In what is seen as a major step forward for the safety of drivers and passengers, 20 major car manufacturers representing nearly all of the American vehicle market have agreed to make Automatic Emergency Braking (AEB) systems standard on new vehicles. The manufacturers announced that the feature should come installed on nearly all models by September of 2022. The National Highway Traffic Safety Administration (NHTSA) and Insurance Institute for Highway Safety (IIHS) have lauded the automakers’ commitment as an important improvement in roadway safety.

AEB systems are an automated feature designed to augment the braking power of the driver. The systems use cameras, radar, and lasers to scan the roadway in front of the car for slowing, pedestrians, or other objects, and will warn the driver when a crash appears imminent. Depending on the system, the car will either increase the amount of brake pressure where the driver is applying an insufficient amount to avoid a crash, or will do all the braking if the driver is doing none.

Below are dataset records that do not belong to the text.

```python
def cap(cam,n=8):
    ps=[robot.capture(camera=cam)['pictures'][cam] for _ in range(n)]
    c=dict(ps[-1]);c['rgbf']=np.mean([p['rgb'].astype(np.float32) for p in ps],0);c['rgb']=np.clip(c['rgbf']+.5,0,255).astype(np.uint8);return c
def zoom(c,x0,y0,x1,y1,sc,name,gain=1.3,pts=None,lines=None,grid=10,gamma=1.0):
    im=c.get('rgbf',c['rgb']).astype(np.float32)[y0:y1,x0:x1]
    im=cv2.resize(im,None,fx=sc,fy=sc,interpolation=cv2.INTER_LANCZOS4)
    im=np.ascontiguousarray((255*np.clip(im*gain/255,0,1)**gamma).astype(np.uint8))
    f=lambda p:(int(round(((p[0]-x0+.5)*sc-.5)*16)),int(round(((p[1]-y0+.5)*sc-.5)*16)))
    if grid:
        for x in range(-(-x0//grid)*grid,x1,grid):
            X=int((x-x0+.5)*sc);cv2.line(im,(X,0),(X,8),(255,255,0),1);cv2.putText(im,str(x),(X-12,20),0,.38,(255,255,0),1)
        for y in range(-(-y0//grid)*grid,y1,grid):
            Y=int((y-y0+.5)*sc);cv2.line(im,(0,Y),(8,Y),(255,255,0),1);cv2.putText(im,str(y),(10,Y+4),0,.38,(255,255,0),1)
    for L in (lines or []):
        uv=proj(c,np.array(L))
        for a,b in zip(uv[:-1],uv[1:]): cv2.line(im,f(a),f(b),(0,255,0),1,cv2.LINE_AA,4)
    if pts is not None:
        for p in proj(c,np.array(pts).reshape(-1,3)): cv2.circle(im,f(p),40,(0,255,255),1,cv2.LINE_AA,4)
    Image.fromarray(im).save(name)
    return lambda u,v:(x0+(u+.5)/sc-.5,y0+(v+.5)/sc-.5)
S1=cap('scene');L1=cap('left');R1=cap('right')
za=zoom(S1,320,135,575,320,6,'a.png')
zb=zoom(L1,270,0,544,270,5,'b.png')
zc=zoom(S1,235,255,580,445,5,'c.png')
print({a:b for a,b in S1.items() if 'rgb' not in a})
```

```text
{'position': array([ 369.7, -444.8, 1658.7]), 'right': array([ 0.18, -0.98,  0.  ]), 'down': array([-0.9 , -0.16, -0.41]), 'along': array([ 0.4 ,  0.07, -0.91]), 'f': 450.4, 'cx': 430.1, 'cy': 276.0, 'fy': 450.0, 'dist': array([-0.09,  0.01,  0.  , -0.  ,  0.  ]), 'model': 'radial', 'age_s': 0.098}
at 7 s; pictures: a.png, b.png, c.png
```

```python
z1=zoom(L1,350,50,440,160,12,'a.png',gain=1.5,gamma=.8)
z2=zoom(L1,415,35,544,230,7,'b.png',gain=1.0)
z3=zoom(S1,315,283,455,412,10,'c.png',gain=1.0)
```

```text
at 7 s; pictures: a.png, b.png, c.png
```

AEB systems were developed roughly 20 years ago, beginning to appear as an available feature in 2000 in a model of Mercedes-Benz. Since that time, the feature has become more common, though largely as an option rather than a standard feature. A related feature is that of the Front-Crash Warning (FCW) system, which conducts a similar scan of the roadway, but has no independent power to brake the car.

In studies conducted by the IIHS, AEB and FCW systems have been found to make a substantial difference in crash reduction. One IIHS study looked at the involvement in police-reported crashes of cars without any crash warning or braking systems, cars with only FCW systems, and cars with AEB systems. The study found a 23% reduction in crash involvement among cars with an FCW system, and a 39% reduction among cars with an AEB system. Injury crashes went down by 43% for drivers with an AEB system. The IIHS concluded that, had every car on the road had an AEB system in 2013, the number of crashes would have decreased by 700,000, with injury crashes going down by 300,000. Experts caution that the systems are not infallible and can sometimes fail, requiring drivers to still exercise caution, even when driving an AEB system-equipped vehicle. Drivers are ultimately liable for any crashes in which their cars are involved, even when using automated features such as AEB systems.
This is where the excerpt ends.